Dear Hadi,
Dear Reader,
From an Islamic perspective, what you felt is understandable, but it is something to work on spiritually.
There is an important difference in Islam between a passing feeling and what you choose to nurture in your heart.
Feeling disappointed because you were benched is natural. Feeling a sting when someone else succeeds in the exact area where you wanted success is also part of being human. The Prophet Muhammad (pbuh) recognized that people struggle with emotions like envy, pride, disappointment, and insecurity: "Allah has forgiven my ummah for what crosses their minds, so long as they do not speak of it or act upon it.”
What becomes spiritually dangerous is when one acts upon these feelings, or when the sadness turns into hasad — resenting another person’s blessing, wanting it taken away from them, or refusing to be happy for them because of jealousy.
In your situation, it sounds less like “I hate that he succeeded” and more like: “I was hoping for my own chance, and his success meant I lost it.”
That is a very human reaction.
The healthy Islamic response is not to pretend you feel nothing. It is to notice the feeling, then guide it correctly:
- Do not resent your friend.
- Do not belittle his achievement.
- Do not hope he fails next time just so you can play.
- Instead, acknowledge your disappointment while still being glad for him.
A believer trains the heart to say: “Allah blessed him today. My turn may come another day.”
There is also a deeper lesson here. Your friend, whom you considered one of the weakest players, scored two goals. That is a reminder that Allah can raise anyone unexpectedly. Sometimes we quietly place people into categories in our minds: “better,” “worse,” “starter,” “bench.” Life constantly breaks those categories.
You can even use this moment positively:
- support your teammate sincerely,
- improve your own skills without bitterness,
- and ask Allah to purify your heart from envy.
One of the signs of a good heart is being able to struggle internally while still choosing good outwardly.
The passing feeling itself is natural, but feeding jealousy, wishing for your friend’s downfall, or becoming bitter would be spiritually unhealthy and potentially sinful. The goal in Islam is not to become emotionless — it is to become someone who governs emotions with sincerity, humility, and good character.
The real goal and worthwhile prize is to achieve the status expressed by the Prophet (pbuh) in his hadith: "None of you will truly believe until he loves for his brother what he loves for himself." (Sahih al-Bukhari).

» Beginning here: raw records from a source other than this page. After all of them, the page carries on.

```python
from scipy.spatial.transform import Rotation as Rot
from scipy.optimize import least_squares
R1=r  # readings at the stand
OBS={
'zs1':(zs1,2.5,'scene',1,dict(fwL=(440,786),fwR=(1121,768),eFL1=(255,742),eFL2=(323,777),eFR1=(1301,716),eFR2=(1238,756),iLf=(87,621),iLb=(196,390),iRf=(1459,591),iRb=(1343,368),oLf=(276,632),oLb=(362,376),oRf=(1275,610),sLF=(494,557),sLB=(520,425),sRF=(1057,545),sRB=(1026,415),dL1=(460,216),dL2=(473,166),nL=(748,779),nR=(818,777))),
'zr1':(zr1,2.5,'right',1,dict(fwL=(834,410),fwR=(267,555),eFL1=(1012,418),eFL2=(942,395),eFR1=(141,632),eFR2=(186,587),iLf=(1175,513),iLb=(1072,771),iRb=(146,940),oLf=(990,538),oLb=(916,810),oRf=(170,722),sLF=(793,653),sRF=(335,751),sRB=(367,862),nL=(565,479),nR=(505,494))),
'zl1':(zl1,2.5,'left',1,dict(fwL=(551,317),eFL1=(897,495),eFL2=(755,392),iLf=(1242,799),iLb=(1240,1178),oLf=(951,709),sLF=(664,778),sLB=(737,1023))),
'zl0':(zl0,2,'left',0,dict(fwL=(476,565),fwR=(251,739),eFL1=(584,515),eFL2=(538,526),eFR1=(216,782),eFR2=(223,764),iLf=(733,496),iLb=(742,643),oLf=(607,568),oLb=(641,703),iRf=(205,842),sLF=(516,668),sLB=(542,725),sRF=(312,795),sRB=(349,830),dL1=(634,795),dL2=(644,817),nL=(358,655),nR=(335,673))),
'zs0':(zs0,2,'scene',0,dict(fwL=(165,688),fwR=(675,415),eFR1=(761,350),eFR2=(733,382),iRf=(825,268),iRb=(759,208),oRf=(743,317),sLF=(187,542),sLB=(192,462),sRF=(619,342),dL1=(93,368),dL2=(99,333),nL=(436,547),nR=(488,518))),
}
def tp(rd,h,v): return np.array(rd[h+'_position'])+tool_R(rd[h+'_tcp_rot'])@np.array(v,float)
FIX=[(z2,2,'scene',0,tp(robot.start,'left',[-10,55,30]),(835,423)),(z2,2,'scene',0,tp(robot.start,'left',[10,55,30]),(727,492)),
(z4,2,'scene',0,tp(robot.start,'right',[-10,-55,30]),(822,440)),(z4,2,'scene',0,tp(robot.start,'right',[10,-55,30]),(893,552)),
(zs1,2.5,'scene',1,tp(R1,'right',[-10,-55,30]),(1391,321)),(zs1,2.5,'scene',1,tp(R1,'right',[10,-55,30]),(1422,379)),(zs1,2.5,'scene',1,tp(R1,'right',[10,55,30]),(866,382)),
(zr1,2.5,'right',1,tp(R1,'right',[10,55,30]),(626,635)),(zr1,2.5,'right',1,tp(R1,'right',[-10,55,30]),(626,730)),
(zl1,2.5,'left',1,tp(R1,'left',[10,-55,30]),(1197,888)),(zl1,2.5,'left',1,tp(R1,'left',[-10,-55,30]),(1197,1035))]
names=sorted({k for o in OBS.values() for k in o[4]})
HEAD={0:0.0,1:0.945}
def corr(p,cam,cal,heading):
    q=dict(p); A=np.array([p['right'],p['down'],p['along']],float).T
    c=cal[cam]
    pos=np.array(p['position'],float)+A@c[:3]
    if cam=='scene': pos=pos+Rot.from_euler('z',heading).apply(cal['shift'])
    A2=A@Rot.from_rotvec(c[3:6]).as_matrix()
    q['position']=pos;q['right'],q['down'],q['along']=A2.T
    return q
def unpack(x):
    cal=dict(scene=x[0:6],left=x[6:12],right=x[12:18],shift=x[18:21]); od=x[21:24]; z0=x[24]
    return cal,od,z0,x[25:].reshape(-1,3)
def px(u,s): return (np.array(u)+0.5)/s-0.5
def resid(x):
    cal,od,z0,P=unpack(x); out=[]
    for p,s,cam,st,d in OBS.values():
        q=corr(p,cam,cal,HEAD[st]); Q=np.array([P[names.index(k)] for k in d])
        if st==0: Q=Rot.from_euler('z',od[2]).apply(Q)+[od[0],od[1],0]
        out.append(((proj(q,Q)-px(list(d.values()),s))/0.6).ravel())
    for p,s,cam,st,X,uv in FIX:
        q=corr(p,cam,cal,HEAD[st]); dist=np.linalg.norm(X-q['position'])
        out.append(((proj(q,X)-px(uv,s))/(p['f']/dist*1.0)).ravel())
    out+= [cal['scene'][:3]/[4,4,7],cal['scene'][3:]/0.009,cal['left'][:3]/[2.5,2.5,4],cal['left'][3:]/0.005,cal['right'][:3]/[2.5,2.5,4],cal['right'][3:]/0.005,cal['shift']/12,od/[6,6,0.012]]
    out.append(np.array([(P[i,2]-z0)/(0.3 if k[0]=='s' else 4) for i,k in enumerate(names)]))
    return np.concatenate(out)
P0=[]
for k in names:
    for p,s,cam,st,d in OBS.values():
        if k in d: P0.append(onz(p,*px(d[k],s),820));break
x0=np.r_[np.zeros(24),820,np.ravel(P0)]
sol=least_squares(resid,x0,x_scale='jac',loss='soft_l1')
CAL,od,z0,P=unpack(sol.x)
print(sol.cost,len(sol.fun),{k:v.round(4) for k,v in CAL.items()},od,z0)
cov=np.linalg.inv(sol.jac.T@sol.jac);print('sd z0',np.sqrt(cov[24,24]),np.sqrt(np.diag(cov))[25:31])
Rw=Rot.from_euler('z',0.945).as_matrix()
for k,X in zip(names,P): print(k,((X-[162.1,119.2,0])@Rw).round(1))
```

Very few can live up to this hadith all the time, but the challenge is to take it as a motivation to make us try harder and do better, and not as an indictment that makes us feel down on ourselves so that we no longer strive to rise above our first instincts.
We hope that helps, along with the fact that you are not alone in this struggle -- in fact, you are in the company of the good, who want to live up to the Prophet's words.